Evzio is an anti-overdose drug that, as 60 Minutes reported, cost over $4,000 for two injectors. It competed directly with Narcan, which cost only about $125. Because of Evzio’s cost and the availability of a much cheaper alternative, many payers, including many Medicare Part D plans, required prescribers to submit a so-called “prior authorization” request explaining why Evzio, rather than Narcan, was medically necessary. Prior authorization requirements are a common hurdle to increased drug sales and, as the earlier cases against Warner-Chilcott and Insys show, pharmaceutical companies have an incentive to overcome those requirements, sometimes by fraud.
Perhaps taking a lesson from the earlier cases, kaléo did not itself submit fraudulent prior authorization requests, but instead relied on a small group of specialty pharmacies to submit those requests even though, according to the settlement agreement, kaléo “knew of or deliberately ignored information about improper prior authorization practices” by those pharmacies. The pharmacies included Royal Care, Benzer, People’s Drug Store, and Ray’s Drugs. Several individuals associated with Royal Care were recently sentenced for engaging in other health care frauds. Benzer, which is now known as Ravkoo, was recently the subject of an unflattering story in Time Magazine, which noted, among other things, that “[o]ne top executive had previously been convicted for his role in running a national opioid pill mill; another was barred from doing business with federal health-care programs due to allegations ranging from conspiracy to paying illegal kickbacks.”

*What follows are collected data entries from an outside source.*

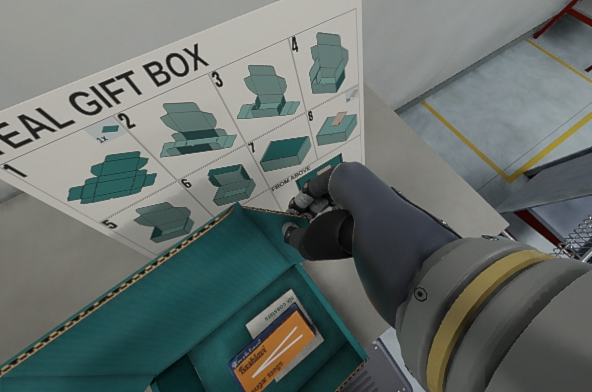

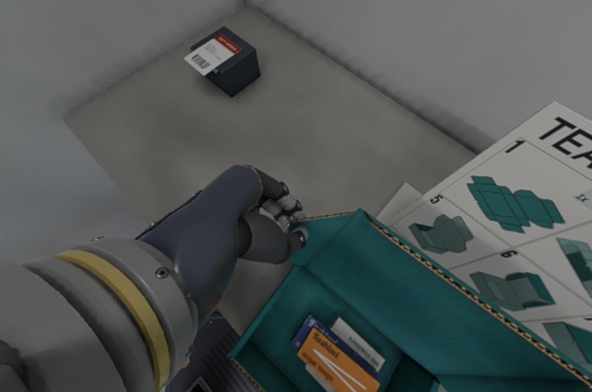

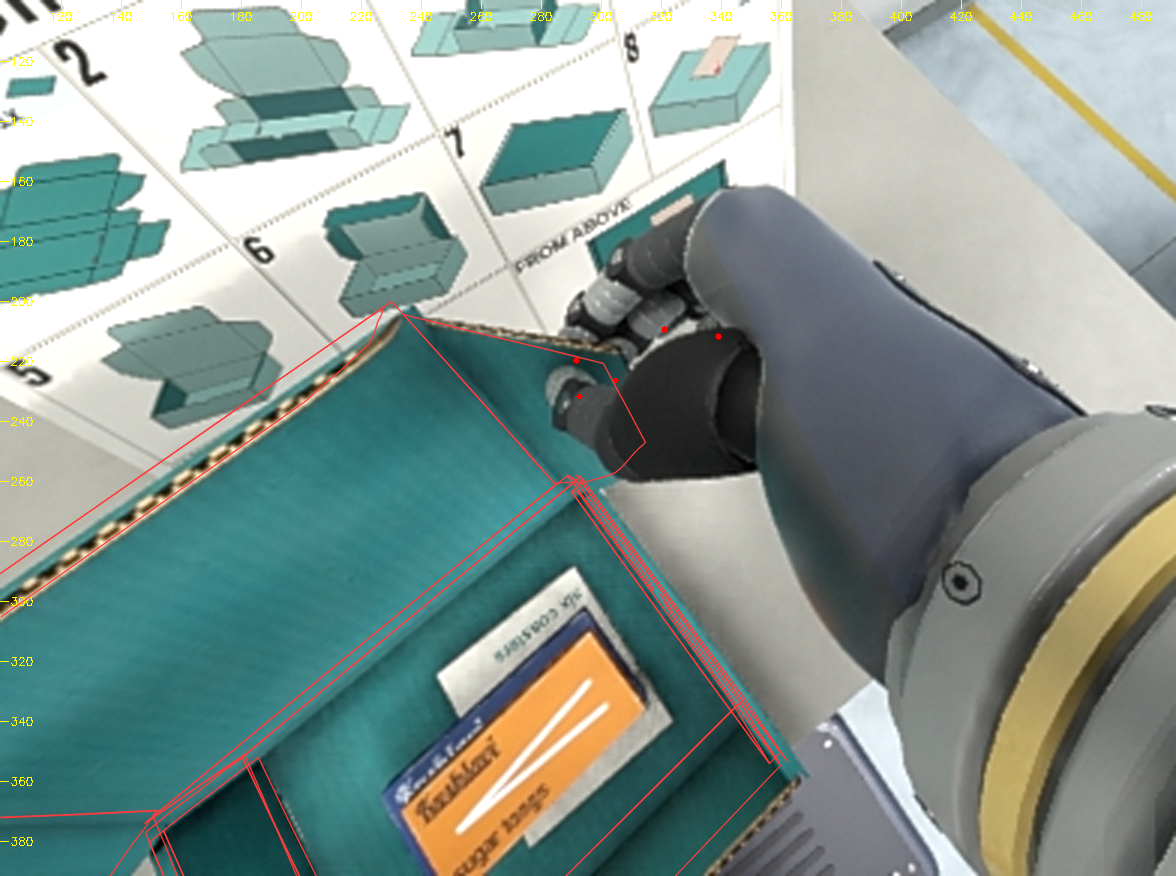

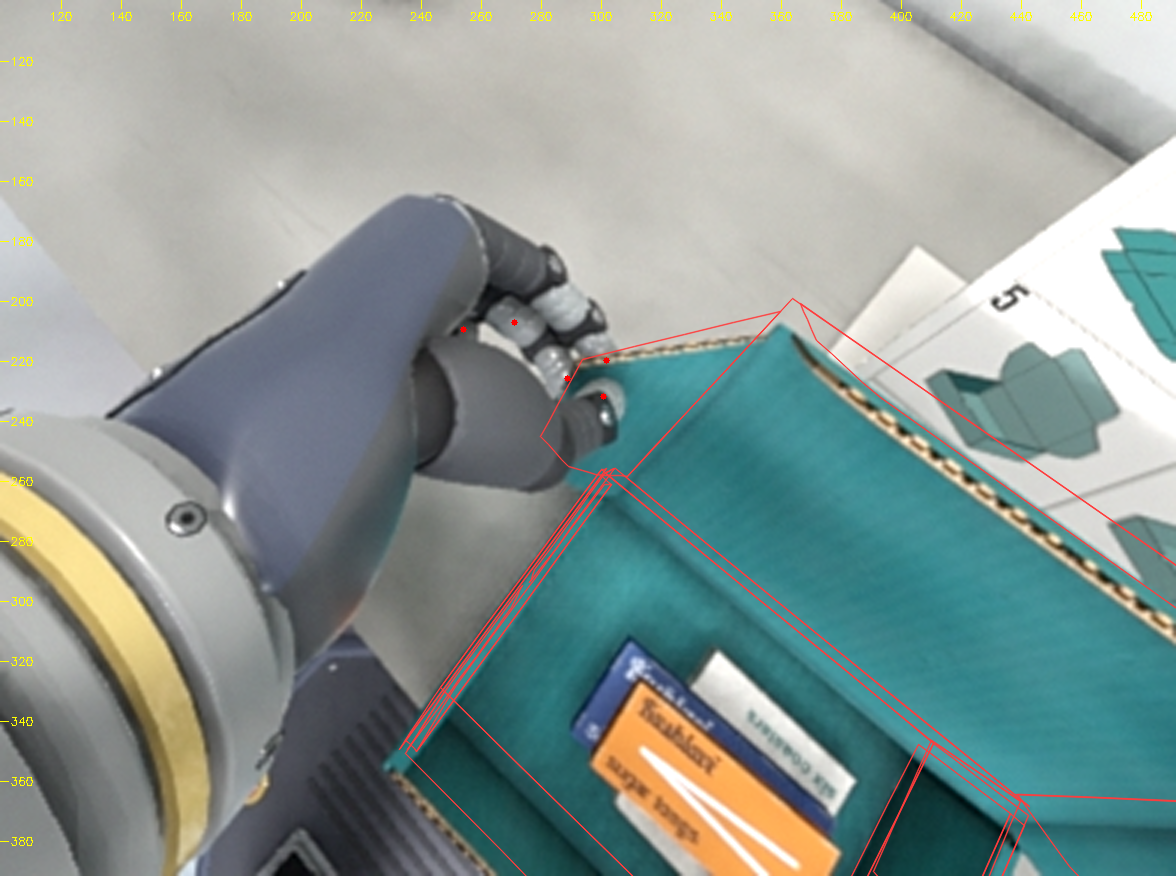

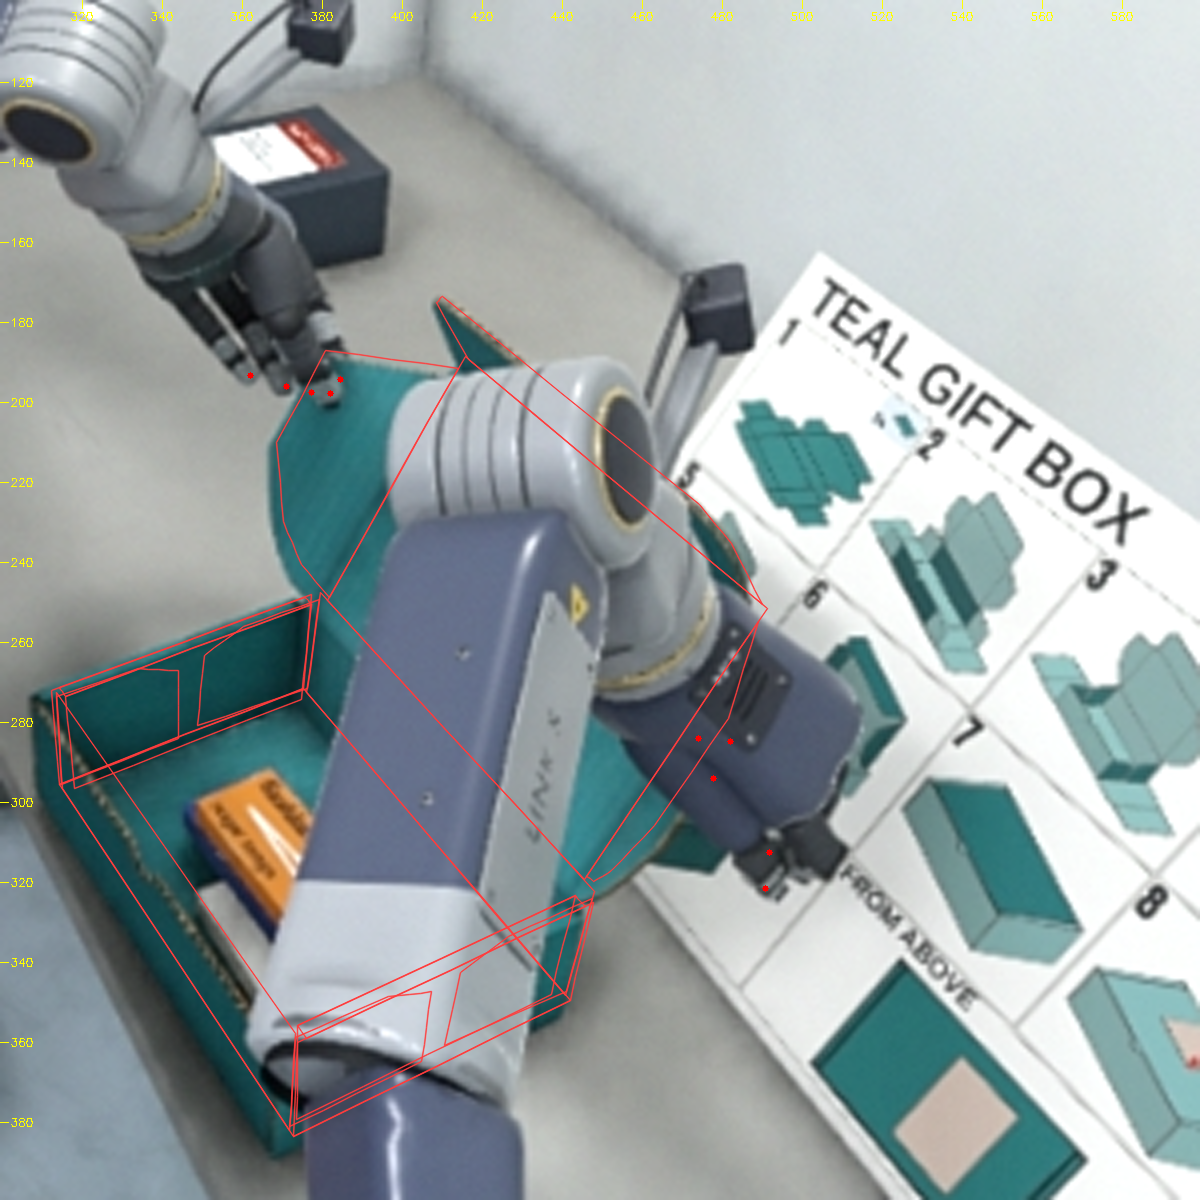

The government alleged that kaléo “sought out and cultivated business relationships with specialty pharmacies” like Royal Care and Benzer because they “were willing to assist with Evzio prior authorization requests.” The government further alleged that these pharmacies “submitted Evzio prior authorization requests to Medicare, TRICARE, and the FEHBP that were false because (a) the pharmacies misrepresented to insurers that it was the prescribing physicians who were submitting the prior authorization requests when the pharmacies themselves did so; and/or (b) the prior authorization forms contained false or misleading assertions about patients’ medical histories, such as false statements that patients had previously tried and failed less costly alternatives to Evzio.”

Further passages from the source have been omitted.